In October 1948, the avant-garde Irish novelist, poet, playwright and theatre director Samuel Beckett (1906-1989), took a break from what he thought was some really awful prose to compose, as a mere relaxation, a short play called En attendant Godot (pronounced GOD-oh). Published in French in 1952 and after many uncertainties about venue and financing, first performed at the tiny Théâtre de Babylone in Paris in 1953, it was later translated into English by Beckett and opened at the Arts Theatre in Westminster, London in 1955 as Waiting for Godot.

A two-act absurdist-tragicomic piece, Waiting for Godot was famously described by Irish critic Vivian Mercier as a play in which ‘nothing happens, twice’ (“The Uneventful Event”, The Irish Times, February 18, 1956). Comprising of five characters – Vladimir, Estragon, Lucky, Pozzo and a Boy – both acts of the play are structurally similar, only subtly different in content. In the evening, by a country road, near a tree, Vladimir and Estragon ceaselessly wait for a figure called Godot. Lucky and Pozzo soon arrive on the scene out of nowhere. After much meaningless talk, a Boy, supposedly a messenger from Godot, enters to inform that he wouldn’t come this evening but yes, tomorrow without fail. Godot, ultimately, remains an unknown and probably unknowable referent. An absent protagonist for whom Beckett refused to provide excuses or explanations.

Waiting for Godot has been acclaimed by many as the greatest play of the twentieth century and over the decades, has been performed all over the world in myriad contexts – by convicts in California’s San Quentin Prison in 1957, in war-torn Sarajevo in 1993, by survivors of Hurricane Katrina in New Orleans in 2007. Also, it has been subjected to countless, radically divergent, interpretations. Mary Bryden, Professor of French at Reading University and former President of the Samuel Beckett Society, writes that:

some commentators have argued either that the play is a modern morality tale, a dramatisation of mankind’s need – however unspoken – for a ‘God’; or alternatively a post-theistic play, illustrating His/Her factitiousness, or His/Her aloofness from the travails of the created order.

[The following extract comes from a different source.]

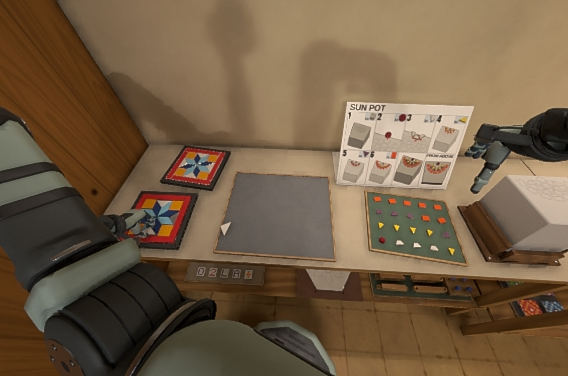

She goes on to add that the meanings of Godot “seem set to continue evolving alongside us, for the unforeseeable future.” (Preface, Waiting for Godot, Faber and Faber, 2010)

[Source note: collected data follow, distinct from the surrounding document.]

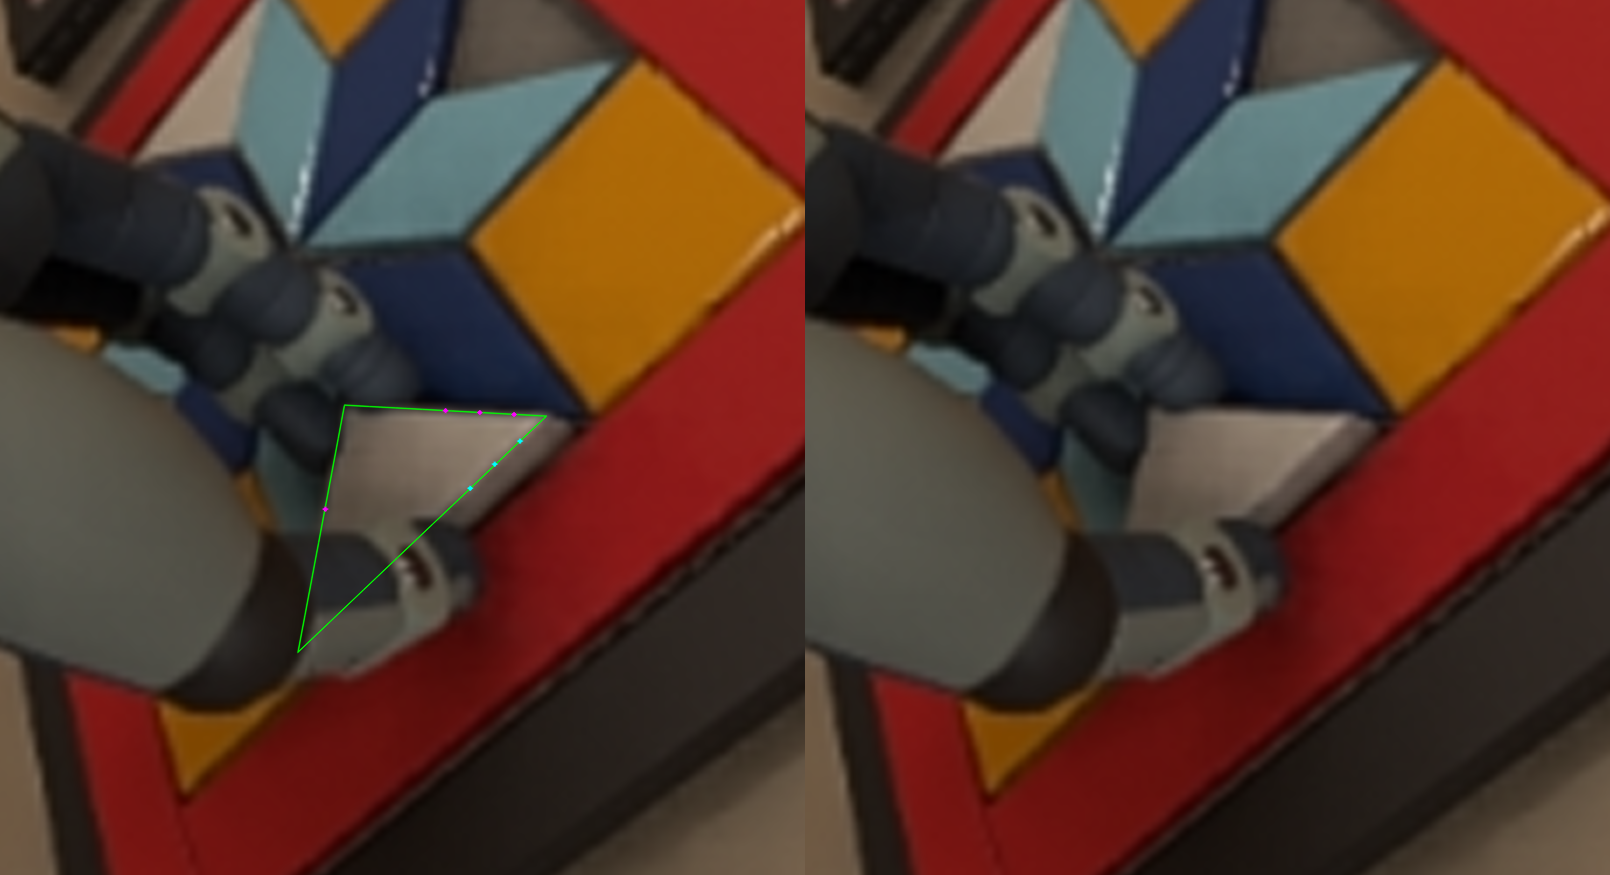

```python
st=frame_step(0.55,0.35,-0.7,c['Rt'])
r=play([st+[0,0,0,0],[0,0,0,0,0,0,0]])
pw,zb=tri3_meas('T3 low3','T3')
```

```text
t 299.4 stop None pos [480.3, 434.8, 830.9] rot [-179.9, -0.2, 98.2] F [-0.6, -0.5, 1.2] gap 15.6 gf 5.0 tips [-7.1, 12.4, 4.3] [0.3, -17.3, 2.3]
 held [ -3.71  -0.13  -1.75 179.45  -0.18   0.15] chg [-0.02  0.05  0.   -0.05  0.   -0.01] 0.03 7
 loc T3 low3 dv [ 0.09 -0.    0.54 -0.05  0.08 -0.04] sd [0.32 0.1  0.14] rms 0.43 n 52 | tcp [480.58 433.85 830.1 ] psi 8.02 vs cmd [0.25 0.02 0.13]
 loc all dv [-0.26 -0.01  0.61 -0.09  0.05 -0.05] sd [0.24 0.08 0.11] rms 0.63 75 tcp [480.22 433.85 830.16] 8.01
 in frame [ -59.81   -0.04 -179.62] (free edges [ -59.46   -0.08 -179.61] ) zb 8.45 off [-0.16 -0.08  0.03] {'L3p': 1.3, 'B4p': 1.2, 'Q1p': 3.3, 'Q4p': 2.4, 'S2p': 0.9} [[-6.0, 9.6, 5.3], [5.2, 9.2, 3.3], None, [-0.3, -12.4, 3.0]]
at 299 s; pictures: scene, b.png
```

Another Beckett expert, Anna McMullan, a professor of theatre at the same university, has this to say on the confounding quality of the play:

We could talk forever about its meaning but I actually think, like Beckett, it is about experiencing the play. You go and take your seat in the theatre and you absorb what’s happening. The characters that are in front of you are waiting and while they are waiting we share the same time, the same space and we watch the human beings as they interact on stage. We watch these moments of tenderness, moments of cruelty and I think it really confronts us with the basic facts of human existence.

~ “When Beckett wrote Waiting for Godot he really didn’t know a lot about theatre”The Telegraph, January 13, 2013.

My own response to the play is somewhat similar.

An extract:

 

ESTRAGON: All the dead voices.

VLADIMIR: They make a noise like wings.

ESTRAGON: Like leaves.

VLADIMIR: Like sand.

ESTRAGON: Like leaves.

[Silence.]

VLADIMIR: They all speak together.

[Silence.]

ESTRAGON: Rather they whisper.

VLADIMIR: They rustle.

ESTRAGON: They whisper.

VLADIMIR: They rustle.

[Silence.]

VLADIMIR: What do they say?

ESTRAGON: They talk about their lives.

VLADIMIR: To have lived is not enough for them.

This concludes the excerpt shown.